Wouldn't it be possible for the software to leave or even dynamically allocate part of the cache for writes and then re-write the file to the HDD in the background? There is a bunch of cool shit you could do really. Thats why in my original post I said we're lacking a really good caching solution.
Asher Richardson
ssd caching for files coming from external storage exists and is widely used, but it doesn't do shit to the files on the internal HDDs
Chase Moore
>magnetic shills
Easton James
>128TB HDD how the fuck
Aaron Torres
I'll give you an example:
>you have a desktop with an 500GB ssd >you want to send 40GB of small files to your NAS through your LAN >instead of waiting 10 years because HDDs have shit random read/write, the ssd cache will suck up all those files quickly and then write it to the hdds
Lincoln Nelson
>Open up my Samsung magician >840Pro, 15.8TB data written Feels good. Yes, I am aware that 840 and 850 are different, but the capacity of writes should be around the same neighbourhood maybe. Owned the SSD since... April 2013. Feels good.
Zachary Brooks
SSD, not HDD.
Jaxon Morales
>many claiming up to two years This is undoubtedly a best case/average use case.

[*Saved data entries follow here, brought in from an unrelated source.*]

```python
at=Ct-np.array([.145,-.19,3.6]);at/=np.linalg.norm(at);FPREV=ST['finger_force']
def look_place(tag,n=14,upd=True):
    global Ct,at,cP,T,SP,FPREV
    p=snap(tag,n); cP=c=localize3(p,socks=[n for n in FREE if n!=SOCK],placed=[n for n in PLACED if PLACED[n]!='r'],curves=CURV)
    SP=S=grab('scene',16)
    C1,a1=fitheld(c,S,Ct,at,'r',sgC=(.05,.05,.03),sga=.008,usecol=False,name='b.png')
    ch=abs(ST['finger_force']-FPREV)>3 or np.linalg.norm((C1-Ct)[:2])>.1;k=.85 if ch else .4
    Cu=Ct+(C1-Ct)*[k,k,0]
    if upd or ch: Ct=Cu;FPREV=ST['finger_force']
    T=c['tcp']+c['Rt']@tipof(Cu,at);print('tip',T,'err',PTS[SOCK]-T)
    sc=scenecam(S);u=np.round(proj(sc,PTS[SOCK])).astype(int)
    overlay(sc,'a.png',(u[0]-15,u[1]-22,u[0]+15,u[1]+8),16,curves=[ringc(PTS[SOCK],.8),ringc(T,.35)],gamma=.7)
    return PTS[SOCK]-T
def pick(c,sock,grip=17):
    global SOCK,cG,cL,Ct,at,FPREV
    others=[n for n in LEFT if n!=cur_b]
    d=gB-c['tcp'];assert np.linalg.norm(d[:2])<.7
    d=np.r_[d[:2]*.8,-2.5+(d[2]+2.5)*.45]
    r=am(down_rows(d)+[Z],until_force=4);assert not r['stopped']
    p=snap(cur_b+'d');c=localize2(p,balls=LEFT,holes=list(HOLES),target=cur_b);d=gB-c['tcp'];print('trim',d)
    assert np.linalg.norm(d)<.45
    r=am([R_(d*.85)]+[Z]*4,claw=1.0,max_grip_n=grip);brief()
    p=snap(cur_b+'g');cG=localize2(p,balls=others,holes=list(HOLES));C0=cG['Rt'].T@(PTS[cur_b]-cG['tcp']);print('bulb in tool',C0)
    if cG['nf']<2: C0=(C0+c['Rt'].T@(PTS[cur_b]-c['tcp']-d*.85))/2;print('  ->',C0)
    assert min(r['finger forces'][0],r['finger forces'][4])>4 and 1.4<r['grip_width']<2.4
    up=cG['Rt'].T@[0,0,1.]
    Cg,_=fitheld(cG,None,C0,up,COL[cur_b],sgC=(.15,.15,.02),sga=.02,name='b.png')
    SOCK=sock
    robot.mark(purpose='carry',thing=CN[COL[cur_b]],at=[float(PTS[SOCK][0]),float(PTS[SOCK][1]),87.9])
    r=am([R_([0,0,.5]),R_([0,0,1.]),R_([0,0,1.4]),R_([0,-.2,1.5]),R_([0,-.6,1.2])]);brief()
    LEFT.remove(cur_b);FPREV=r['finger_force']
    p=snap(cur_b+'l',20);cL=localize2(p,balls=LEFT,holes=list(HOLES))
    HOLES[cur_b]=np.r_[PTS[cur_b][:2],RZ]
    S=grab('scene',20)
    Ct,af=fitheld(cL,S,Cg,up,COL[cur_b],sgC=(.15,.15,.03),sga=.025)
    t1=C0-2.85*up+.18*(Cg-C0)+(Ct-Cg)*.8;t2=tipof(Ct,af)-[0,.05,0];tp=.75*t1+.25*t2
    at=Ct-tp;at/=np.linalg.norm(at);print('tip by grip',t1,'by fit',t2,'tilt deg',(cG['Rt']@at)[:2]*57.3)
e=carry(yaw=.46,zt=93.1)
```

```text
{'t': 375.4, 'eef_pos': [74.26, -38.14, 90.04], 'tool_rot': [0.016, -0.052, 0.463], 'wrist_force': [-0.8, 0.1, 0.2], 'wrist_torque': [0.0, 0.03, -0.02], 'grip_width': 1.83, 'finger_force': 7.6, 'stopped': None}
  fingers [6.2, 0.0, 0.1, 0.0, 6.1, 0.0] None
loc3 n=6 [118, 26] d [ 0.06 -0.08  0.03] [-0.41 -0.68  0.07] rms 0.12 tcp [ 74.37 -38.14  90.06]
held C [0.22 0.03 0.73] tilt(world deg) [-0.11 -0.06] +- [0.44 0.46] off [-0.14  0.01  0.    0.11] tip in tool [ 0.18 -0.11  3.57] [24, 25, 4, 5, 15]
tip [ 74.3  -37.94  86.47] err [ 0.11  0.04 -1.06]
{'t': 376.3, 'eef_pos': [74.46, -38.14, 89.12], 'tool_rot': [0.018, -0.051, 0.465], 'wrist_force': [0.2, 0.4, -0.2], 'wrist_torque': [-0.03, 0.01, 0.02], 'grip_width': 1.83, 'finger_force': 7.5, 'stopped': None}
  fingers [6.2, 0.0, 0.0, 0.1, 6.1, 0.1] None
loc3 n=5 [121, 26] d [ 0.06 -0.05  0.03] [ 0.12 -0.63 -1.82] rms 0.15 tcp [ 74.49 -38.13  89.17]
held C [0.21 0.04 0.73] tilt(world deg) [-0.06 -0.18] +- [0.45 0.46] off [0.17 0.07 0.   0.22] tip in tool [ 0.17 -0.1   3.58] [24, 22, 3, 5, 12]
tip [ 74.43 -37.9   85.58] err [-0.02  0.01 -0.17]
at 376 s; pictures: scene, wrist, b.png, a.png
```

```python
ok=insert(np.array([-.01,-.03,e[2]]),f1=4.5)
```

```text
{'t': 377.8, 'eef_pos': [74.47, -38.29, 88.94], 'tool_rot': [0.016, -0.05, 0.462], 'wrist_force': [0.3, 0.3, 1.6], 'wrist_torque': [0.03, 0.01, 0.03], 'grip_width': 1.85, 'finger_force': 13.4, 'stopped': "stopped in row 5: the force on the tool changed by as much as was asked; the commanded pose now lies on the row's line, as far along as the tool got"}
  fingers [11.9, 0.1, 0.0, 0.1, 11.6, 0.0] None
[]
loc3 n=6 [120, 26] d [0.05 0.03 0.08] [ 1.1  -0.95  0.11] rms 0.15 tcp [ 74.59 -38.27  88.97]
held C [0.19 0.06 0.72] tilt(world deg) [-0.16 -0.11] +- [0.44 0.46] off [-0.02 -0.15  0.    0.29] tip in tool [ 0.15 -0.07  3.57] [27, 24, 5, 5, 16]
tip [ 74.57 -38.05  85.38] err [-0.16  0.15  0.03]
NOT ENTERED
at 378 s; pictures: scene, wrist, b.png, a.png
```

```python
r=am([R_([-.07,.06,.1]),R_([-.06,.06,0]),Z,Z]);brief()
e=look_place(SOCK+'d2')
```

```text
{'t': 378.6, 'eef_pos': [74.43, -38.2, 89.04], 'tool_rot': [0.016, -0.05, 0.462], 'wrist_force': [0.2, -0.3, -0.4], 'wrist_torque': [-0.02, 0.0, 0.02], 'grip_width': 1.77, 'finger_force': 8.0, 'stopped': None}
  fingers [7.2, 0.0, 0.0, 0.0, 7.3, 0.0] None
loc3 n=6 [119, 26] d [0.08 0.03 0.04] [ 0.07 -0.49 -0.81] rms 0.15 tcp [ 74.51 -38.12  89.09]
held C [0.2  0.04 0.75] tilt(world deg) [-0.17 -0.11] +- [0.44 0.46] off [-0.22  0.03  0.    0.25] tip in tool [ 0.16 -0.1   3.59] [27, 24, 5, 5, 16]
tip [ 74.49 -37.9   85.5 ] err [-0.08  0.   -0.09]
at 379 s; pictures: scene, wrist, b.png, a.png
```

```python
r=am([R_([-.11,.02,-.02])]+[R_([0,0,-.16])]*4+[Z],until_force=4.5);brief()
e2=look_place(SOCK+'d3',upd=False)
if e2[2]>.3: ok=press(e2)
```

It's not a static number, it depends on both operating and power-off temperature as well as cell wear. >whoever is cold-storing SSD drives should already know about the better options for longetivity But the consumer has no idea because it's not let know to them by the manufacturer. What happens when fill up some large SSD - do you transfer to an HDD/other? In which case you may as well have used an HDD in the first place. But many won't even bother, and if using an external SSD enclosure, will just put it off to the side to rot. I just don't understand the point of large capacity SSDs being touted or marketed for general use storage where IO is a non-issue.
Mason Jones
Comment on that site says about 25% of SSD's failing after 3 years. Not due to writes but due to the hardware dying. Anyone got more info on this? I have an 840 Pro that is 3 years old.
Isaac Allen
the controller will probably shit itself way longer before the cells, satan
Logan Butler
I'm not getting an SSD just to replace it after just 5 years. This is worse than I expected.
Austin Taylor
It's pathetic you don't have one already.
John Wilson
Manufacturers could sell us 10TB SSD's for $200 RIGHT NOW. But then they would not have a road map to milk us dry for the next few decades.